Each time I visited the showroom to stroll the aisles and mull a ca­reer change, Tom realized that I saw him, and he acknowledged me with a look or a nod. Once he even winked at me, conspiratorially.
He had not, however, made any attempt to communicate either his purpose or his needs. He was a reticent ghost.
Some days I wish more of them were like him.
He had died in a parrot-patterned Hawaiian shirt, khaki shorts, and white sneakers worn without socks. He always appeared in those clothes when he roamed Tire World.
Sometimes he was dry, but at other times he appeared to be soaked, as if he’d just walked out of Malo Suerte Lake. Usually he had both arms, but occasionally his left arm was missing.
You can tell a lot about a dead person’s state of mind by the condi­tion in which he manifests. When dry, Tom Jedd seemed to be re­signed to his fate if not fully at peace with it. When wet, he looked angry or distressed, or sullen.
On this occasion, he was dry. His hair had been combed. He ap­peared to be relaxed.
Tom had both arms this time, but the left wasn’t attached to his shoulder. He carried his left arm in his right hand, casually, as though it were a golf club, gripping it by the biceps.
This grotesque behavior did not include gore. Fortunately, I had never seen him bloody, perhaps because he was squeamish or because he remained in denial that he had bled to death.
Twice, when he knew that I was looking, he used his severed arm as a back scratcher. He clawed between his shoulder blades with the stiff fingers of that detached limb.
As a rule, ghosts are serious about their condition and solemn in their demeanor. They belong on the Other Side but are stuck here, for whatever reasons, and they are impatient to move on.
Once in a while, however, I encounter a spirit with his sense of hu­mor intact. For my amusement, Tom even conspired to pick his nose with the forefinger of his severed arm.
I prefer ghosts to be somber. There’s something about a walking dead man trying to get a laugh that chills me, perhaps because it sug­gests that even postmortem we have a pathetic need to be liked - as well as the sad capacity to humiliate ourselves.

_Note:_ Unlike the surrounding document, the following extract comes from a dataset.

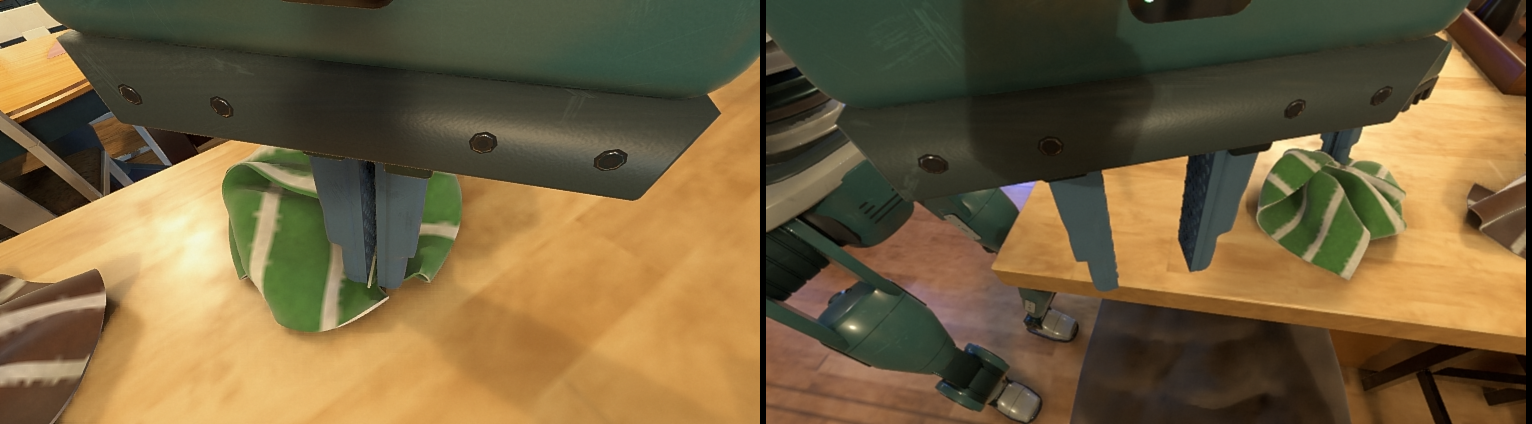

If Tom Jedd had been in less of a jokey mood, I might have lingered longer at Tire World. His shtick disturbed me, as did his twinkly-eyed smile.
As I walked to Terri’s Mustang, Tom stood at a showroom window, vigorously and clownishly waving good-bye with his severed arm.

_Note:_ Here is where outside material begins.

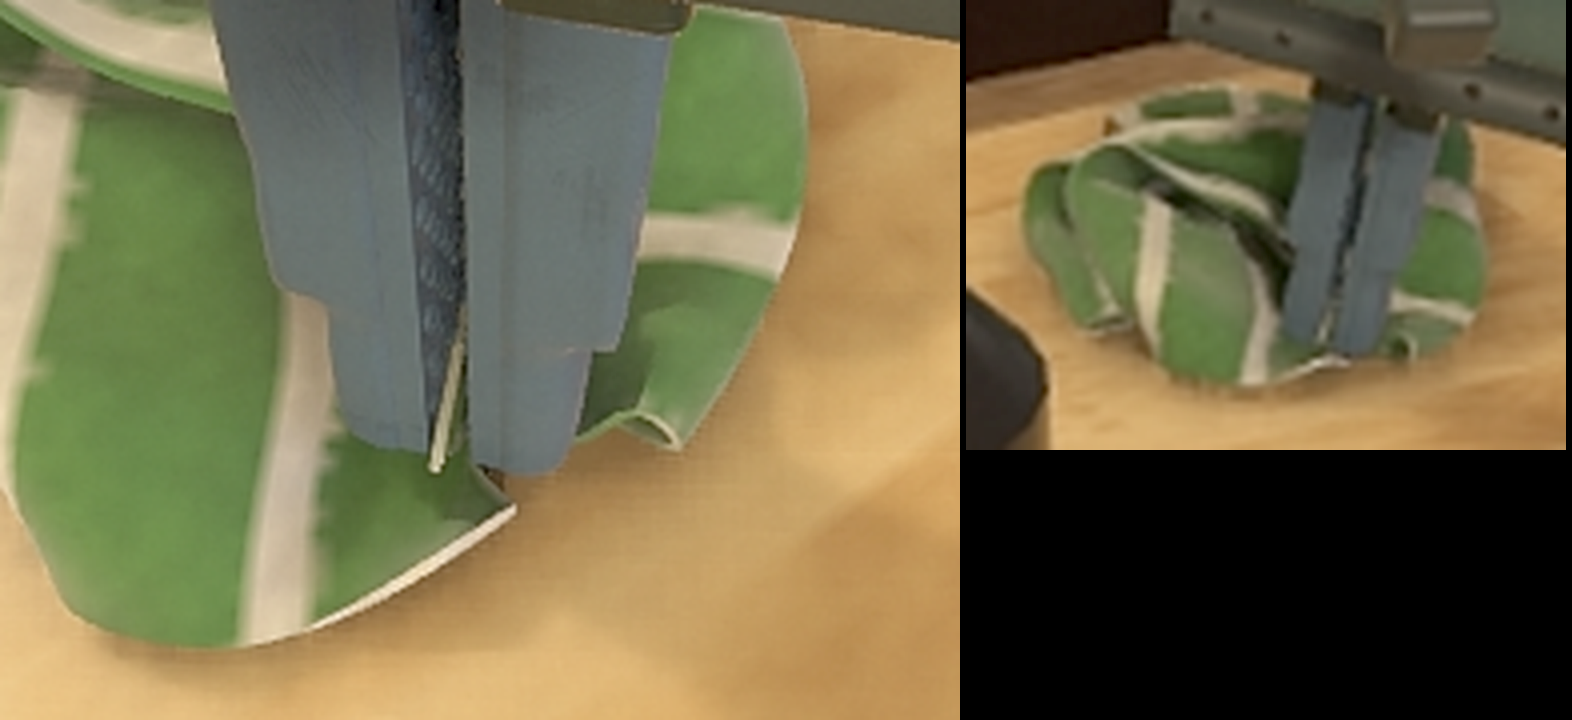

I drove across sun-scorched acres of parking lot and found a space for the Mustang near the main entrance to the mall, where workmen were hanging a banner announcing the big annual summer sale that would run Wednesday through Sunday.
Inside this cavernous retail mecca, most of the stores appeared to be only moderately busy, but the Burke &Bailey’s ice-cream parlor drew a crowd.

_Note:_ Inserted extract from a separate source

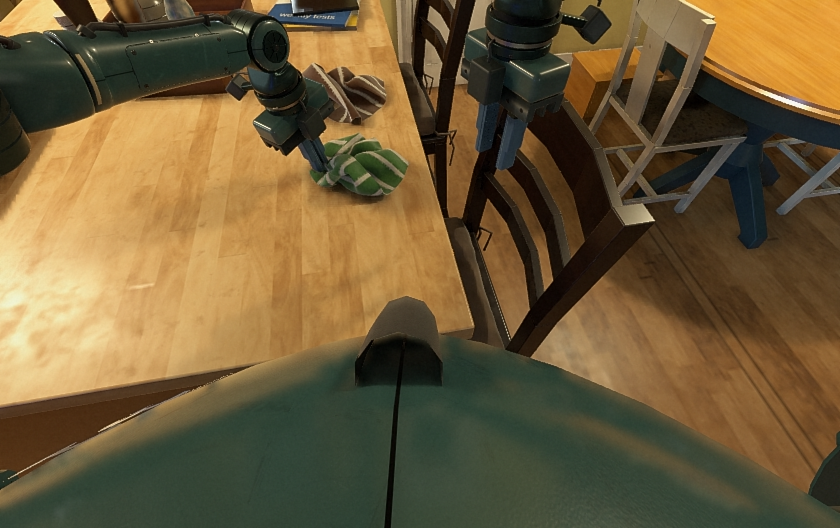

Stormy Llewellyn has worked at Burke &Bailey’s since she was six­teen. At twenty, she’s the manager. Her plan is to own a shop of her own by the time she’s twenty-four.
If she had gone into astronaut training after high school, she would have a lemonade stand on the moon by now.
“According to her, she’s not ambitious, just easily bored and in need of stimulation. I have frequently offered to stimulate her.
She says she’s talking about mental stimulation.
I tell her that, in case she hasn’t noticed, I do have a brain.
She says there’s definitely no brain in my one-eyed snake and that what might be in my big head is still open to debate.
“Why do you think I sometimes call you Pooh?” she once asked.